COMPARISON OF THE EFFECTIVENESS OF RL ALGORITHMS FOR SAFE UAV OBSTACLE AVOIDANCE

Abstract

An assessment of advanced decision-making techniques based on deep reinforcement learning has been performed for unmanned aerial vehicles operating in a two-dimensional virtual arena populated by a dense array of stationary obstacles. A custom simulation platform enables each drone to observe only a limited forward sector and to issue one of several discrete commands, each of which encodes both a change in heading and a forward translation step. This design faithfully reproduces the quantized control signals typical of onboard flight computers. Attention was directed toward two leading methods. One approach is built on value-based updates through a deep Q-network structure while the other relies on policy-gradient optimization under the proximal policy optimization paradigm. Both families of agents were trained under identical conditions, after which their capacity to produce collision-free flight paths was evaluated using a collection of qualitative measures. Those measures included the ability to adapt when the arrangement of obstacles changes, the overall smoothness of the flight trajectory, the frequency of abrupt stops and sharp turns, and the consistency of learning progress over time.

Additional analysis examined how different mathematical activation functions, including the widely used rectified linear unit, its leaky variant, as well as hyperbolic tangent and logistic sigmoid, affect the speed at which each agent reaches reliable performance and the properties of the resulting motion patterns. It emerged that the policy-gradient agents generally maintain more uniform parameter updates and exhibit greater stability when navigating complex topologies. In contrast, the value-based agents excel at rapid, reactive maneuvers in narrow pathways, weaving through tightly clustered obstacles with minimal deviation from their intended course.

The overall findings suggest that when the primary objective is to maximize flight safety and minimize collision risk, configurations derived from proximal policy optimization combined with activation schemes that curb excessive gradient growth are most suitable.

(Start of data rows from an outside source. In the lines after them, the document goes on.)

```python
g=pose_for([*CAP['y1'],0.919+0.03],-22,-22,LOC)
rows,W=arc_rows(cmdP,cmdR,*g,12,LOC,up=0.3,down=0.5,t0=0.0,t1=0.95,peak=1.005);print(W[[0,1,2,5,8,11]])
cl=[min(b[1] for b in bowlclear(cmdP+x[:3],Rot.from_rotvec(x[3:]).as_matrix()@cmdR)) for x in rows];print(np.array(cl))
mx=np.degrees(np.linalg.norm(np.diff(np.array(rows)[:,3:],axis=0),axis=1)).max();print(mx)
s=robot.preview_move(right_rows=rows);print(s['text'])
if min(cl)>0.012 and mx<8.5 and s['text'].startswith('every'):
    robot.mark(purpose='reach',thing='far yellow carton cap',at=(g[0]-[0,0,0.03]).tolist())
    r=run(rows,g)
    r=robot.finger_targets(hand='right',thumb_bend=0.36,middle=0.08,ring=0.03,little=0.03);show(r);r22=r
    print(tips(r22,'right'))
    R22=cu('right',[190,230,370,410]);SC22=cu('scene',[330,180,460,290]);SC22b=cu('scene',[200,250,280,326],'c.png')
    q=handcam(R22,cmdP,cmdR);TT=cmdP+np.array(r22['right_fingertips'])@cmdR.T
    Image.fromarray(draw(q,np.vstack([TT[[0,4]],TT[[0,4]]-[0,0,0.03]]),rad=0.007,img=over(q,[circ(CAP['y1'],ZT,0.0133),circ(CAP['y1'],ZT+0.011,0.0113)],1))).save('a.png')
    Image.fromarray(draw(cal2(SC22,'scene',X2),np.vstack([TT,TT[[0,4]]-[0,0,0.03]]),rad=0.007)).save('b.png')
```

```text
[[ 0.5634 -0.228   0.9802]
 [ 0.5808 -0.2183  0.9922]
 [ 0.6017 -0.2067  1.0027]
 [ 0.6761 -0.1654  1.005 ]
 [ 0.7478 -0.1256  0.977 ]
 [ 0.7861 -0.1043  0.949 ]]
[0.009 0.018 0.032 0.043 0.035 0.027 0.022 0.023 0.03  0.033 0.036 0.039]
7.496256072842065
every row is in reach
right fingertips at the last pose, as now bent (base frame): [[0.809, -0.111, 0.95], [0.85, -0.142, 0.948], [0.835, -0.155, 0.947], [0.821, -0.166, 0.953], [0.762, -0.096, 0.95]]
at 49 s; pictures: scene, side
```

Conversely, missions that demand swift directional changes in confined environments are better served by the deep Q network model paired with activation functions that allow unrestricted linear growth. These outcomes underscore the need for a holistic selection process when choosing both the learning algorithm and neural network architecture, taking into account environmental complexity, reward structure, and hardware constraints. Future investigations should broaden the scope to three-dimensional scenarios, incorporate real-world sensor data, and validate the proposed methods through hardware-in-the-loop flight trials.